The list names 39 clinics across the U.S. To be included on the list an institution must:

  • Have a dedicated time and place for a clinic designed to treat survivors of childhood cancer.
  • Meet at least twice a month.
  • Have a clinic coordinator (usually a nurse practitioner with special interest and skills in treating survivors).
  • Be staffed by a doctor with experience in the late effects after treatment for childhood cancer.
  • Provide state-of-the-art screening for individual's risks of late effects.
  • Refer survivors to appropriate specialists (endocrinologists, cardiologists, etc).
  • Provide wellness education.

Some examples of late effects after cure from childhood cancer are:

  • Breast cancer at an early age in female Hodgkin's survivors who received mantle radiation (chest and neck) in their teens.
  • Heart disease after treatment with chemotherapy (anthracyclines) or high-dose chest radiation.
  • Learning disabilities in survivors treated with radiation and/or chemotherapy to the brain.
  • Second cancers from chemotherapy drugs or radiation used to cure the first cancer.
  • Symptoms of posttraumatic stress syndrome in survivors and their parents.
  • Infection with the hepatitis C virus in some survivors who received transfusions prior to 1993.

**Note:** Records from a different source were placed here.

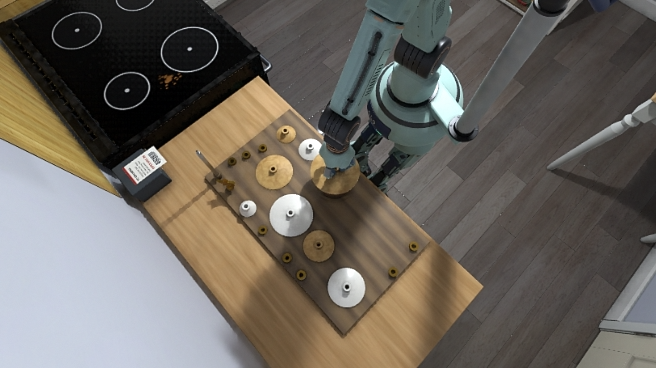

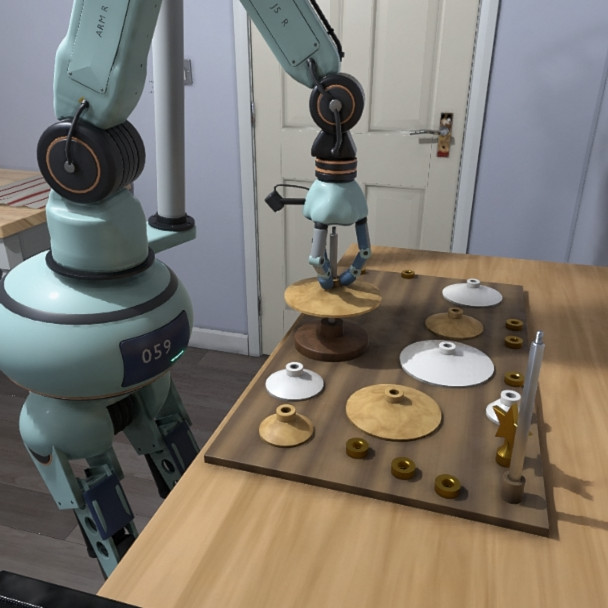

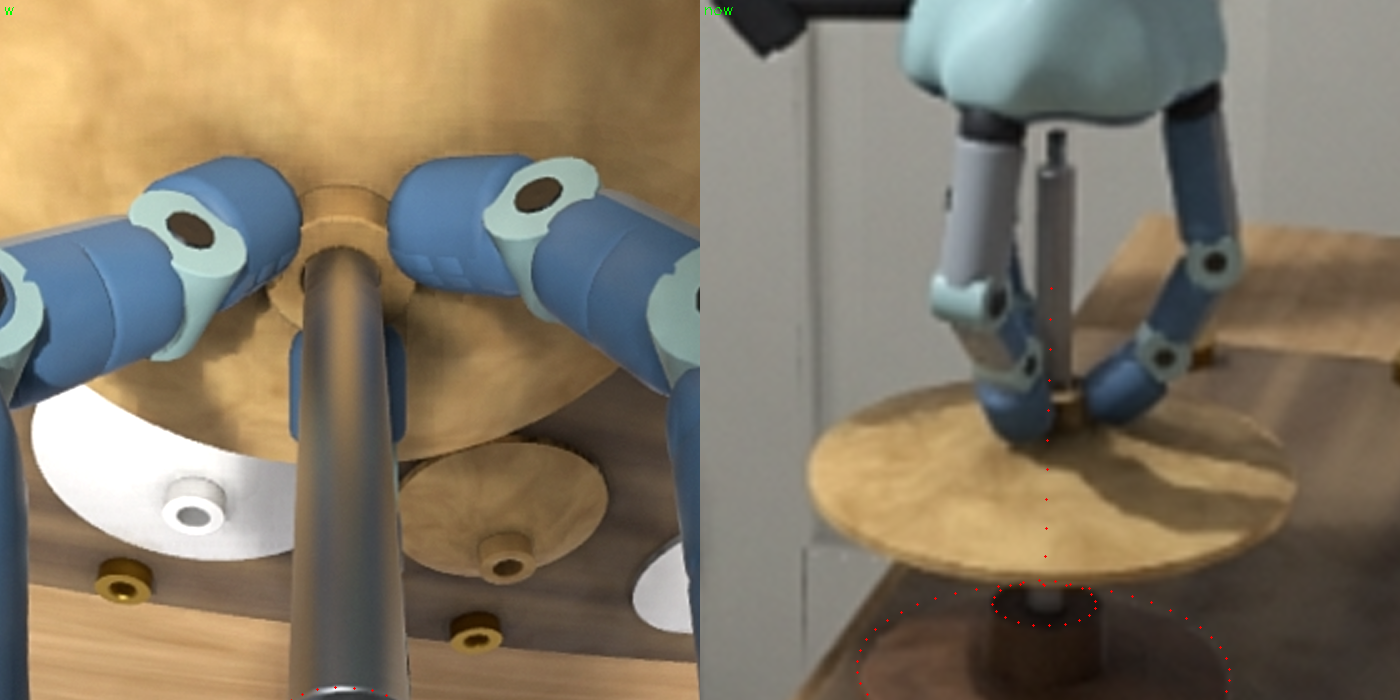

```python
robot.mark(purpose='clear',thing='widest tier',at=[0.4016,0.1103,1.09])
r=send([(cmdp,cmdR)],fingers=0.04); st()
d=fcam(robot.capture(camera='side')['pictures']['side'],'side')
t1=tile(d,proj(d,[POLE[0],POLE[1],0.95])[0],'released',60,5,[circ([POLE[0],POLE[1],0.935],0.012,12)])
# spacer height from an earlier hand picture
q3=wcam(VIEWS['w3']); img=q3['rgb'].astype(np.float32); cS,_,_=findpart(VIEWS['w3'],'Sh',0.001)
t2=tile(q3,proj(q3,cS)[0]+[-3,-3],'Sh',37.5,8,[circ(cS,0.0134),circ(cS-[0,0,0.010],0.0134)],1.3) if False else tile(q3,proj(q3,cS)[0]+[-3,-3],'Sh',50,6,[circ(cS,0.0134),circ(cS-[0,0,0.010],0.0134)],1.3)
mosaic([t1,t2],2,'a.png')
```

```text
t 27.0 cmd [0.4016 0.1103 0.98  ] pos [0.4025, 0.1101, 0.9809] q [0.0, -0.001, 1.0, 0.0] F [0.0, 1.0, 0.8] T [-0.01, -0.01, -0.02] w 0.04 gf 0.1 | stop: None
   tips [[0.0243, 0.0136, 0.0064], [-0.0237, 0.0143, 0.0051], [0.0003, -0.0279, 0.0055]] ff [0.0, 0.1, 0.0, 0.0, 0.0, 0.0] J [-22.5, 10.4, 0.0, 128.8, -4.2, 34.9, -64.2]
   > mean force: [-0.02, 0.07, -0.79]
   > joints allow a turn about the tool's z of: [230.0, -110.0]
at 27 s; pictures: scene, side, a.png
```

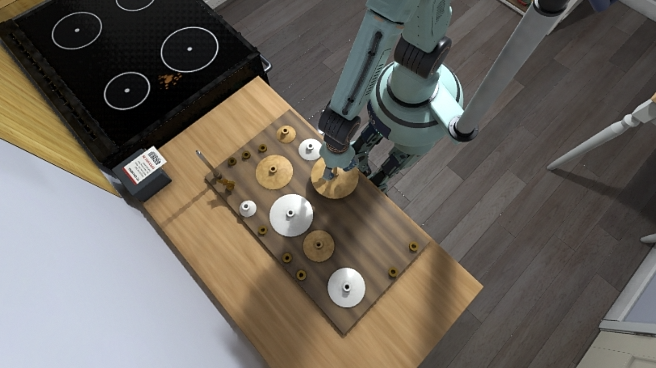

Survivors need experienced help and advice to make the most of their life after cure. "Many of the 250 emails and phone calls we receive weekly are from survivors," said Ruth Hoffman, Executive Director of The Candlelighters Childhood Cancer Foundation. "Survivors need expert follow-up from trained professionals to improve quality of life through early detection and intervention for late effects from treatment. We now send them this list so that they can get the care they deserve."